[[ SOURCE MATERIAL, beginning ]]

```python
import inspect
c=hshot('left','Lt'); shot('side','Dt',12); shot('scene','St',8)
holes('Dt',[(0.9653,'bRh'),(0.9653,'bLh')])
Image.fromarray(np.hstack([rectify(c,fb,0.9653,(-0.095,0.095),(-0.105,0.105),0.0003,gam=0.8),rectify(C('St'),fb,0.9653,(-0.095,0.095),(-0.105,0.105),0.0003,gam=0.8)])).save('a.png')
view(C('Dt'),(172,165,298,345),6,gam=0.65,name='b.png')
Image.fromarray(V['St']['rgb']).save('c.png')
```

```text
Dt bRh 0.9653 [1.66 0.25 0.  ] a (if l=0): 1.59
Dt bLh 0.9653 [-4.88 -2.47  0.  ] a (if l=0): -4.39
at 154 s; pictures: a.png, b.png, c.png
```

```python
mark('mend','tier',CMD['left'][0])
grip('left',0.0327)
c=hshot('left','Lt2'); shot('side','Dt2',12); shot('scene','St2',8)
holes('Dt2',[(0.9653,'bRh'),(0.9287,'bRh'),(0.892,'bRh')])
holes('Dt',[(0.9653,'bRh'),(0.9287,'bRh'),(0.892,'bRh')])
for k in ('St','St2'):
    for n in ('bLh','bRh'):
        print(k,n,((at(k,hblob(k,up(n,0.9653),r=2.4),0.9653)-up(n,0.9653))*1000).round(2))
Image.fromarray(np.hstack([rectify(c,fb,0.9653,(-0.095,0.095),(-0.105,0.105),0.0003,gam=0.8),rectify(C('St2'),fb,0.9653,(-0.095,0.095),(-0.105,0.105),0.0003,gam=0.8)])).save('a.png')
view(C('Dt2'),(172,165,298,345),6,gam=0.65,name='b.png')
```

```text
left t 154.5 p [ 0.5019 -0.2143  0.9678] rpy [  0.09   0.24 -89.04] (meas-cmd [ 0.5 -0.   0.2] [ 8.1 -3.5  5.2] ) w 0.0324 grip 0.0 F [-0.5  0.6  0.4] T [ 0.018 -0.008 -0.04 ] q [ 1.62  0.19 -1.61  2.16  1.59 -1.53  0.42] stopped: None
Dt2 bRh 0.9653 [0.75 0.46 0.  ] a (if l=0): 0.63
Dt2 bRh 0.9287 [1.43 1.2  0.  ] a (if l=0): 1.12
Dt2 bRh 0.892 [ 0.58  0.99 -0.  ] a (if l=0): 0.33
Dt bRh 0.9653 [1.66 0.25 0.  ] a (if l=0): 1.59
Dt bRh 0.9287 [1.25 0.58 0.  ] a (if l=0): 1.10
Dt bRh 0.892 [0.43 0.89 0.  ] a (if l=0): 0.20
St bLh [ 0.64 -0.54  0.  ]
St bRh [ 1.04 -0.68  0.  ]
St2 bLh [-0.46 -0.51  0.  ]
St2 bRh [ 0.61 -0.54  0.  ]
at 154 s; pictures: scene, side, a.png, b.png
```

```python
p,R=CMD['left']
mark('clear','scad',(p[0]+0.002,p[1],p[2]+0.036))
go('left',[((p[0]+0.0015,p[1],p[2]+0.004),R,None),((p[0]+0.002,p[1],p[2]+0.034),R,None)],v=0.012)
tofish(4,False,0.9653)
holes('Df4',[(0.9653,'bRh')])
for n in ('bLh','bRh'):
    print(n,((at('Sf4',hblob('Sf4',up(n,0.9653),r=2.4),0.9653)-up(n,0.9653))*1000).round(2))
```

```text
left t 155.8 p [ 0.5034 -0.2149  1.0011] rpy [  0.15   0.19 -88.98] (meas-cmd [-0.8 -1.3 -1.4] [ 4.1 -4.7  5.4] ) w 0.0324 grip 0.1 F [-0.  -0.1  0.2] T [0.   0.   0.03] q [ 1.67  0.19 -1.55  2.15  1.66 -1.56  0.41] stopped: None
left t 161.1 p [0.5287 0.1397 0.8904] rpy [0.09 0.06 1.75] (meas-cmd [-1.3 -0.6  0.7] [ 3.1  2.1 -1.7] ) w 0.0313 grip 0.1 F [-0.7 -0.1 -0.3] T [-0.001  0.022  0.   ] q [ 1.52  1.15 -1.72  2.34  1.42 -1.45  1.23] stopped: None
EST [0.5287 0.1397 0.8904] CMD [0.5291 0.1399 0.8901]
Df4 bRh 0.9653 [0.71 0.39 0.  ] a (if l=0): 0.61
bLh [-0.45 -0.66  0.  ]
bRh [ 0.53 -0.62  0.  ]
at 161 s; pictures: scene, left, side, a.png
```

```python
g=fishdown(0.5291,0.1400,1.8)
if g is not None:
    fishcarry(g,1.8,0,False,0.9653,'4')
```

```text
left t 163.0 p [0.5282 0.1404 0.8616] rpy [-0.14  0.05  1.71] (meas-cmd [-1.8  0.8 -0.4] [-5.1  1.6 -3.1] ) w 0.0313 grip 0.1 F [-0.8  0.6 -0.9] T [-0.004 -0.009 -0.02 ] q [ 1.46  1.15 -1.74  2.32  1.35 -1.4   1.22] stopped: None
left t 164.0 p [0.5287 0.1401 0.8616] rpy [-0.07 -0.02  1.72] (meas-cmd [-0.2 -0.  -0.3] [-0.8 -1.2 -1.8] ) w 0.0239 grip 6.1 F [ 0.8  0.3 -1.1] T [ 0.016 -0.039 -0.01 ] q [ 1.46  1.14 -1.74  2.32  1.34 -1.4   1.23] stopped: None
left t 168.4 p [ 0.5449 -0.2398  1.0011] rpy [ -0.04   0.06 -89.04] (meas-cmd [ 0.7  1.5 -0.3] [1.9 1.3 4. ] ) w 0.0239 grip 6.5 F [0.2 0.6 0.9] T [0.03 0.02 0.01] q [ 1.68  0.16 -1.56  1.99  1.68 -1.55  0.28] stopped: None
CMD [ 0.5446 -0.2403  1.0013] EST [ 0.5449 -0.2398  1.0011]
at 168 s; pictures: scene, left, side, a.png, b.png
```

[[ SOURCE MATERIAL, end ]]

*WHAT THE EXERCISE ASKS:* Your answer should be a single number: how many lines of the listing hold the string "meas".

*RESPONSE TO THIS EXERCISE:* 6